Disabled people face many questions before they book a holiday – does the hotel have adapted rooms? Does the mountain top have wheelchair access?This content was published on August 27, 2009 - 13:33
A new quality label for holidays for disabled people - Holidays for All - should help to address these issues by not only looking at accessibility and security of holiday providers, but also at the quality of services for the disabled.
The label, the first of its kind in Switzerland, was launched on Wednesday and is the brainchild of Mobility International Switzerland (MIS), an organization that gives holiday information to the disabled.
"We have a few holiday providers who were not so serious about their products for disabled people, so we created this label to give disabled people some security," MIS director Marcus Rocca told swissinfo.ch.
The unveiling event was on a tram that roamed around Zurich's centre. This served to highlight some of the problems facing disabled holidaymakers.
"The accessibility of the buildings is very important, but also the services," Rocca explained. "Is there someone at reception who knows if the Säntis mountain railway is accessible for wheelchair users or if the swimming pool nearby is accessible?"
Awareness of problems
Rocca added that often people were afraid of dealing with disabled holidaymakers. "It is important too that employees are aware of these problems and what disabled people need," Rocca said.
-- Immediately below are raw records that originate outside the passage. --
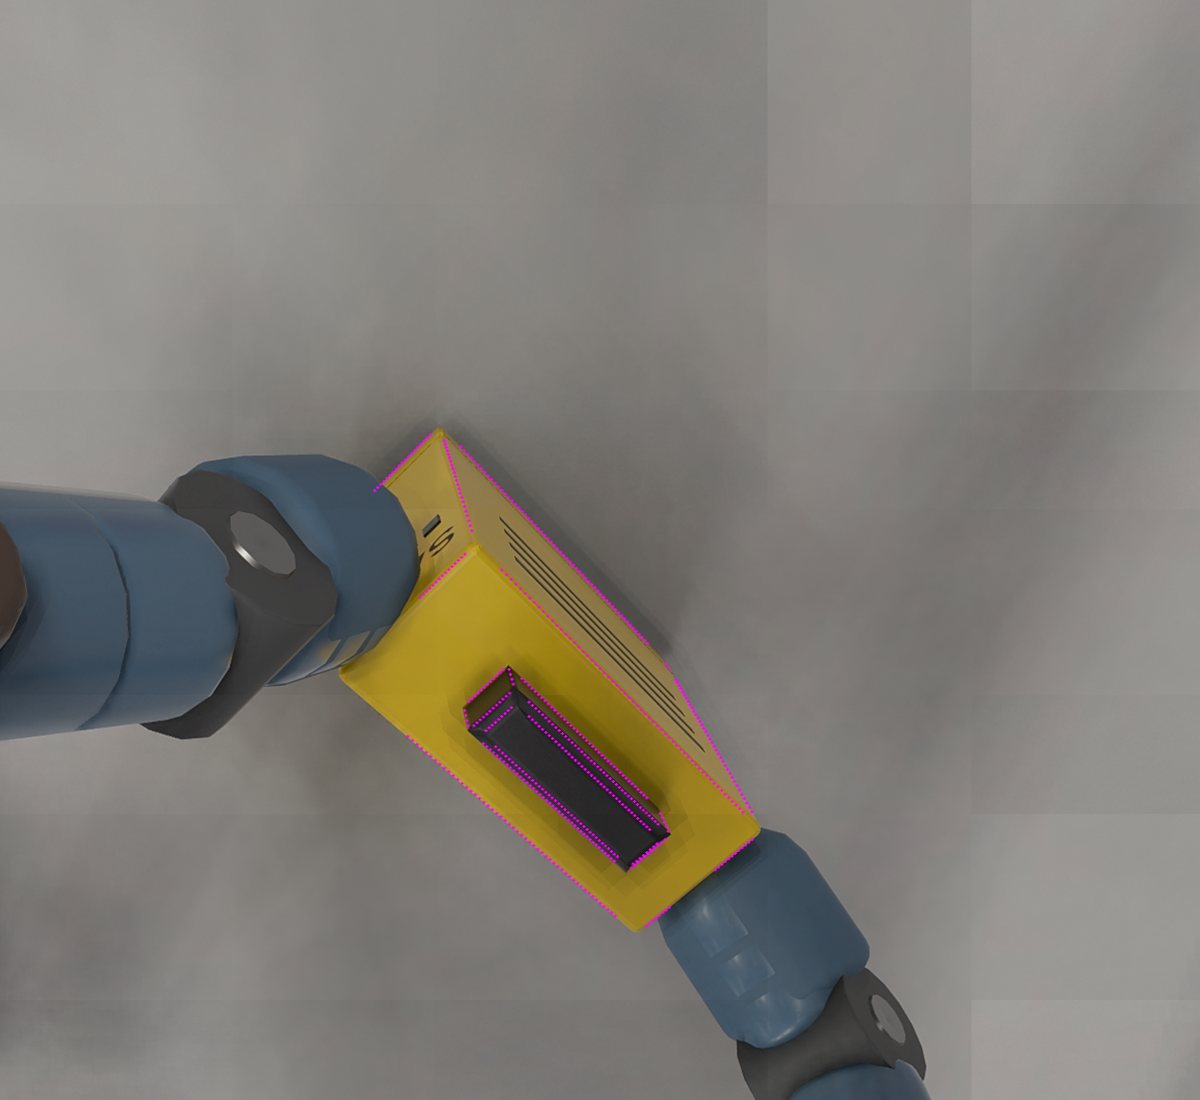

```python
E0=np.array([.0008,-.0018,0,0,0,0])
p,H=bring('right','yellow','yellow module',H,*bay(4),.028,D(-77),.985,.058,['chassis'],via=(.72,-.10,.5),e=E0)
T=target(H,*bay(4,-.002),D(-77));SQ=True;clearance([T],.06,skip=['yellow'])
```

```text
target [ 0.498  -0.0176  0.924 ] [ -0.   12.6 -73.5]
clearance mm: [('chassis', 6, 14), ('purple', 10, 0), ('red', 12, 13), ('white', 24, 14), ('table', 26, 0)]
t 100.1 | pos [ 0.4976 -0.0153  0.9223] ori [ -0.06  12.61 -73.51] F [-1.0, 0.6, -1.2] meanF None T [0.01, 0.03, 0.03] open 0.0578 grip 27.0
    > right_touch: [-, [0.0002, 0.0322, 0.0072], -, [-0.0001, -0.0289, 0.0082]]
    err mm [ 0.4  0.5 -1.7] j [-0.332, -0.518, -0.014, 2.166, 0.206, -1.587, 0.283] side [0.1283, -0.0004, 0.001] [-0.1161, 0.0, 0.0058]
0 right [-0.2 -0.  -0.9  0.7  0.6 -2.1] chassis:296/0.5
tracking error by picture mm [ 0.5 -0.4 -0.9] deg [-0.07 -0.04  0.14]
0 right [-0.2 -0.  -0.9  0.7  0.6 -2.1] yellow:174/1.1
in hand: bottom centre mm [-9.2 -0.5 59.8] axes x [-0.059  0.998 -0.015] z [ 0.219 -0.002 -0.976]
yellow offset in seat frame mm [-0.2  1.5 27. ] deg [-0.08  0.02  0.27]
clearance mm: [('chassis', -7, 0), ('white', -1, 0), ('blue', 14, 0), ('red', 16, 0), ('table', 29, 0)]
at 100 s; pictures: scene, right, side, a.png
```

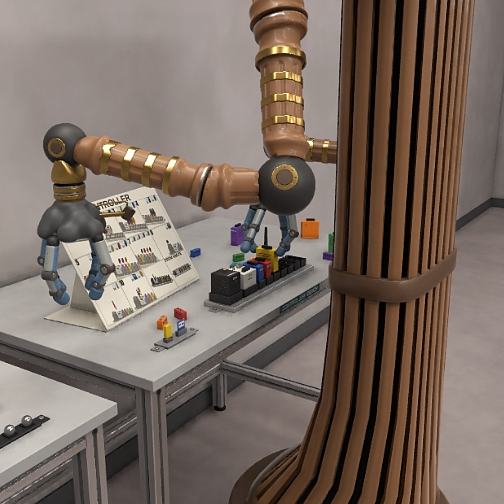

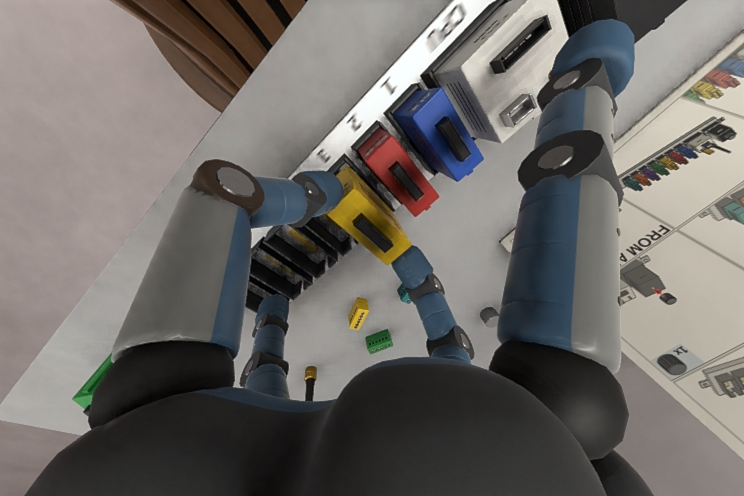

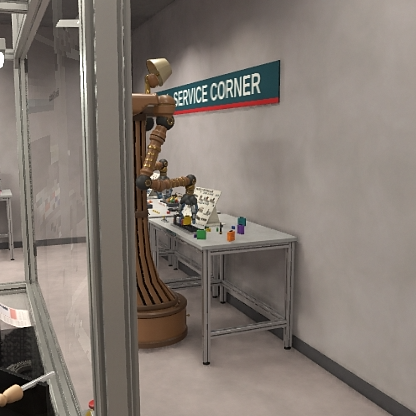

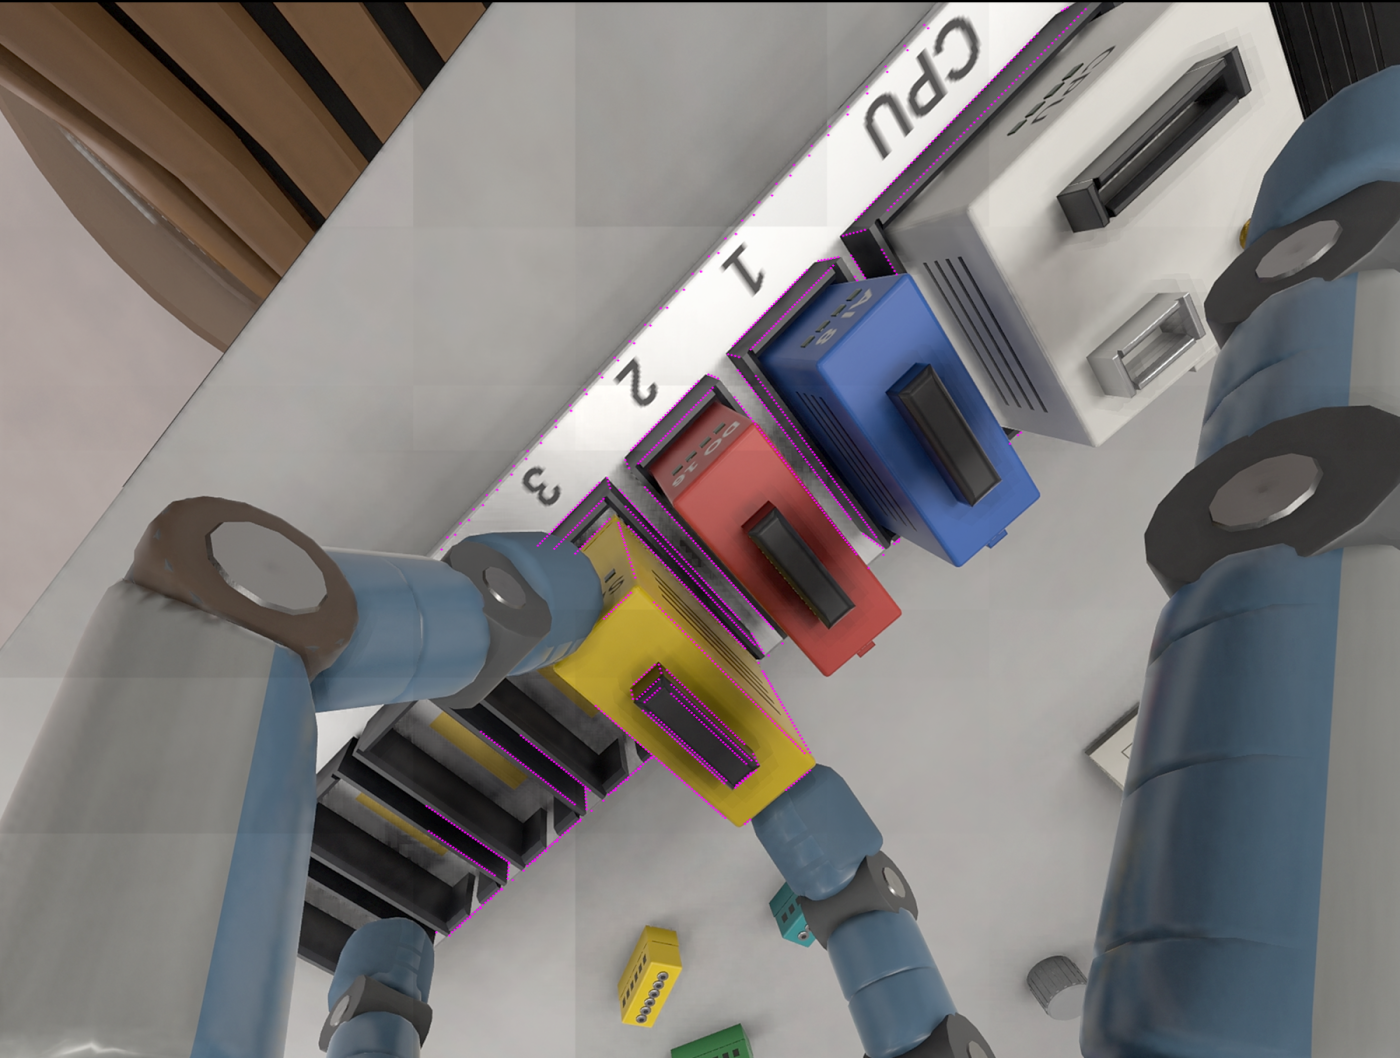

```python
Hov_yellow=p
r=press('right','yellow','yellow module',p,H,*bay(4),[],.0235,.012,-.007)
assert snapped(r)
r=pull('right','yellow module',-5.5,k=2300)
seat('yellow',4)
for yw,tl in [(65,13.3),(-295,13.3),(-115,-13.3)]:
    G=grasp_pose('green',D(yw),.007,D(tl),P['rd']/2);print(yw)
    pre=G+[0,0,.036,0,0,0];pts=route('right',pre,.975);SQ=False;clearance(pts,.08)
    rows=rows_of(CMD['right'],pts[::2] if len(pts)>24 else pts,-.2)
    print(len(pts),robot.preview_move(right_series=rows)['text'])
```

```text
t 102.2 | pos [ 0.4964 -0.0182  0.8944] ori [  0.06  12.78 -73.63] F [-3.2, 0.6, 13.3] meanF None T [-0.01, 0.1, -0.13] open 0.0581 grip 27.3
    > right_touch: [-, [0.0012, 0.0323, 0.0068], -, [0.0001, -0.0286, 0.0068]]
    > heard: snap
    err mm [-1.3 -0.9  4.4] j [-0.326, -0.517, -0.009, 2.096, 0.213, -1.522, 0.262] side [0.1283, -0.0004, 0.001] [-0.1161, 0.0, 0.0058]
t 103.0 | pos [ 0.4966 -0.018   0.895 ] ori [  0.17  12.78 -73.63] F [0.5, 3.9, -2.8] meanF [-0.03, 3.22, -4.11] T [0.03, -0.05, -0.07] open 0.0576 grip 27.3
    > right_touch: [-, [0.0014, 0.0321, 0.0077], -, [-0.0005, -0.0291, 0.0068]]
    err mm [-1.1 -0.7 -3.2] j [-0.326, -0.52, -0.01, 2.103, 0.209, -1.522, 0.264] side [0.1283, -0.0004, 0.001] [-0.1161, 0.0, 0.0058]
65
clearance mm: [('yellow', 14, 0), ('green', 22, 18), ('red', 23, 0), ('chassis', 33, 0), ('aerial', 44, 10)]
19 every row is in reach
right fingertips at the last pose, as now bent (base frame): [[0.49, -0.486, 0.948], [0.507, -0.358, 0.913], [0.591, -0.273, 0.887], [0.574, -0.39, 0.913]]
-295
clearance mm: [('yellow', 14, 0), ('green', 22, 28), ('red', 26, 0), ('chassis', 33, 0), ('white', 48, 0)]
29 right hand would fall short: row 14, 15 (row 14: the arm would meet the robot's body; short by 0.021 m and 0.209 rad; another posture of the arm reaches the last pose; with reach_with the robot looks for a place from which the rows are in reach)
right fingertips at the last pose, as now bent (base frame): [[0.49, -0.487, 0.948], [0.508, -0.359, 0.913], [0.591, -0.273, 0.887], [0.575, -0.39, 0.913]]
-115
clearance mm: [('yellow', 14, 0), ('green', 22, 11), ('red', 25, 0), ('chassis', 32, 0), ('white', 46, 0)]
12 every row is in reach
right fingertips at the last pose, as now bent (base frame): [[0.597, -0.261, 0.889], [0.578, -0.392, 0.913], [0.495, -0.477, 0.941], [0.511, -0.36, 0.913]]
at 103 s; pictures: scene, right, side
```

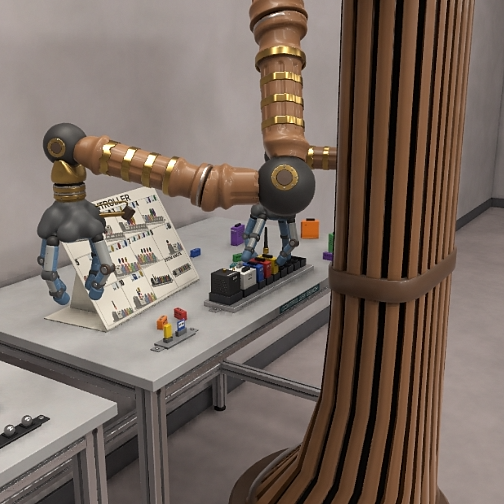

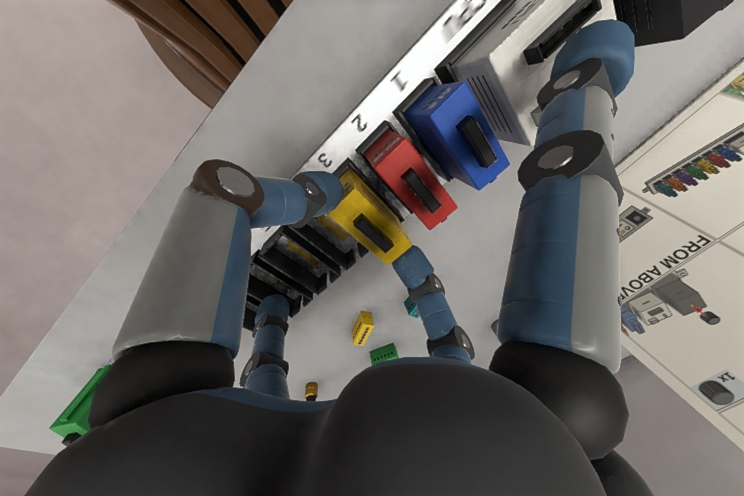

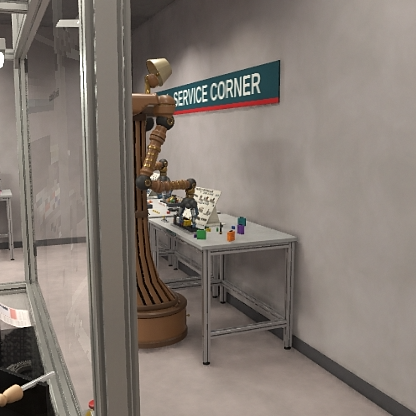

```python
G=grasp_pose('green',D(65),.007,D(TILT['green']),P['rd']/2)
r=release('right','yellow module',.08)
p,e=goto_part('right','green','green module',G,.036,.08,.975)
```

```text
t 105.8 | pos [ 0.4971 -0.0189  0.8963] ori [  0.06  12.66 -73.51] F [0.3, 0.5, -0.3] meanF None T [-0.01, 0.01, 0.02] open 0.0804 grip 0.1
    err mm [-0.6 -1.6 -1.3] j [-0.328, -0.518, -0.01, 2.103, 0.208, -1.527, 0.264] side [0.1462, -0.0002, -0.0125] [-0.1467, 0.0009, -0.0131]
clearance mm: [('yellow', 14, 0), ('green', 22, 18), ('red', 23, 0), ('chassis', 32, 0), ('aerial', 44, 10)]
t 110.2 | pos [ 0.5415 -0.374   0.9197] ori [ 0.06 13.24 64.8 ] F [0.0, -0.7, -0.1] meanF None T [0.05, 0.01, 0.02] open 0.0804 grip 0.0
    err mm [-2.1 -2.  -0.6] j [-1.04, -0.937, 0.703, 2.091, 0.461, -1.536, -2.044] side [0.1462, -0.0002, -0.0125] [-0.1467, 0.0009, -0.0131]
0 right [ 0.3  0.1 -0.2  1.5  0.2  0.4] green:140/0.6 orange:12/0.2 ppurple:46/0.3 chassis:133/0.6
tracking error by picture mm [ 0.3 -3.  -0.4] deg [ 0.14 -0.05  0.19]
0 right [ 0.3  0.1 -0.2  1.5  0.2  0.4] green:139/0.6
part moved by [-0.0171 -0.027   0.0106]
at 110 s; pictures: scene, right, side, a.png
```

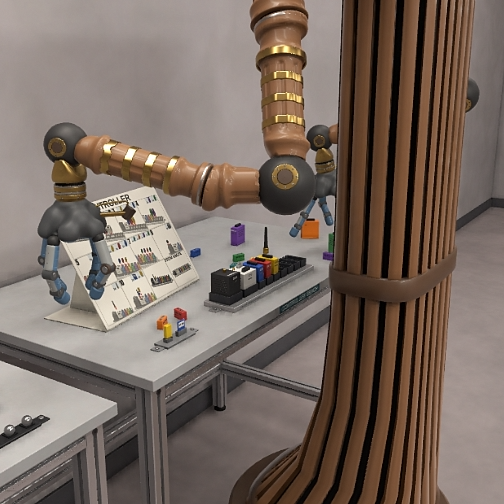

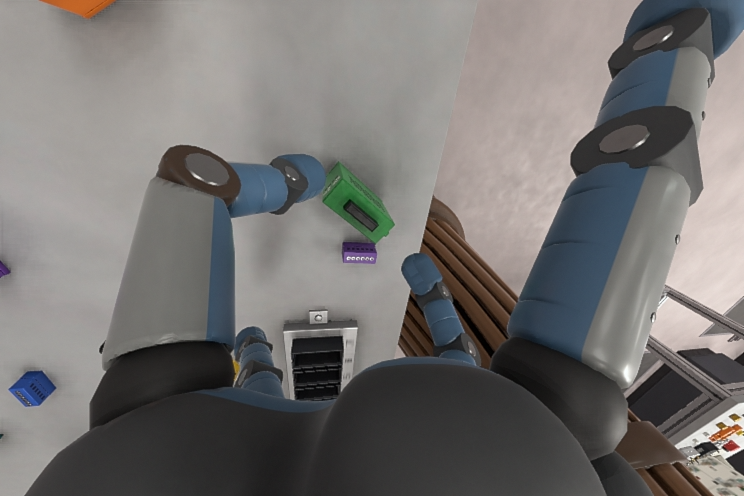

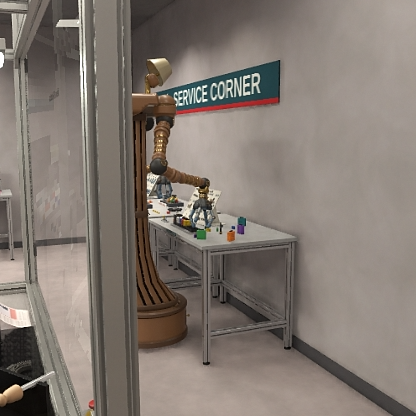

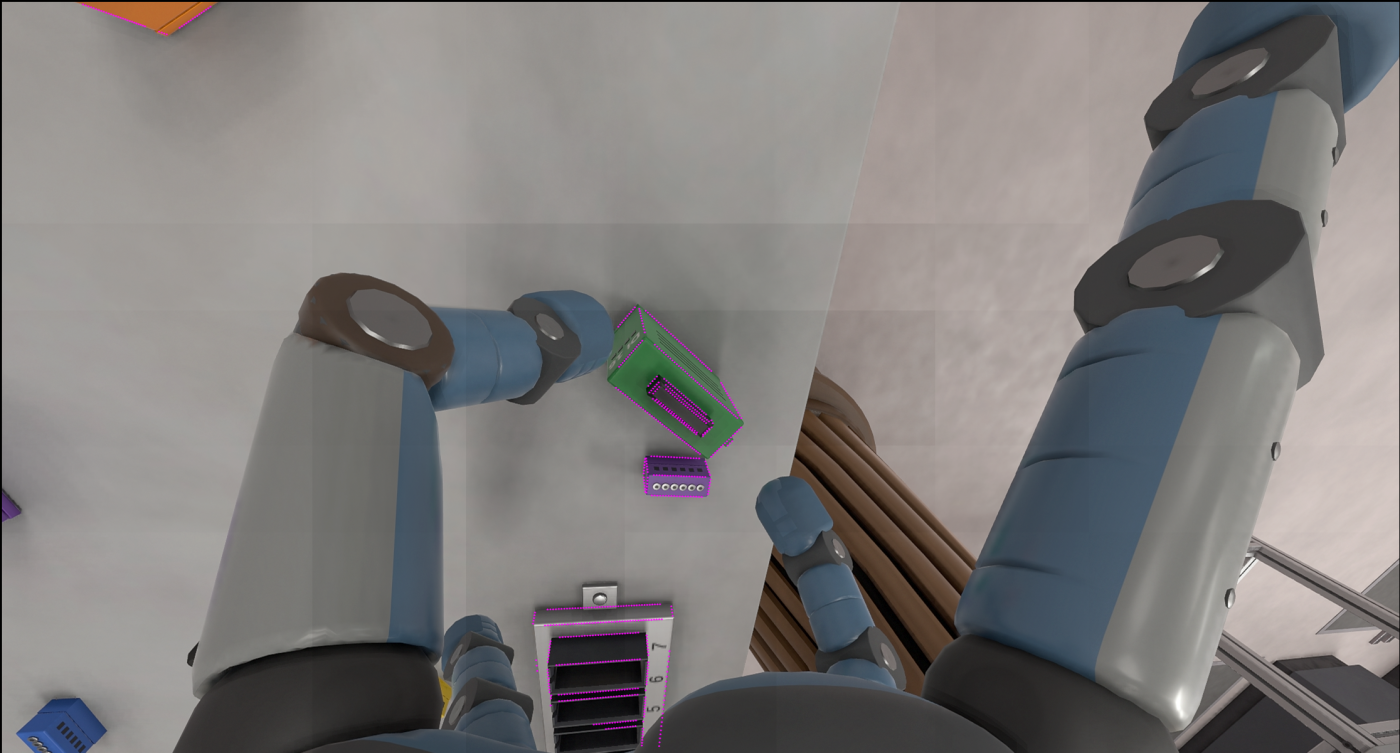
Security is paramount. Wheelchair users won't be able to use the lift in the event of fire, and people with hearing difficulties might not be aware of the alarm, warned Rocca.
The Holidays for All label is therefore only awarded to holiday providers, such as hotels, that have a proven track record in all these areas. They are first inspected and then assessed by a committee.
If an establishment is successful it is awarded the label for three years, when it will have to undergo another assessment. The process costs up to around SFr1,600 ($1,499).
The label, the fruit of two and a half years' work, was awarded to five institutions at the launch. Rocca is hoping that another 30 will join the scheme per year.
A little happiness
Among those who received the label was the Herberge zum kleinen Glück (the little happiness hostel).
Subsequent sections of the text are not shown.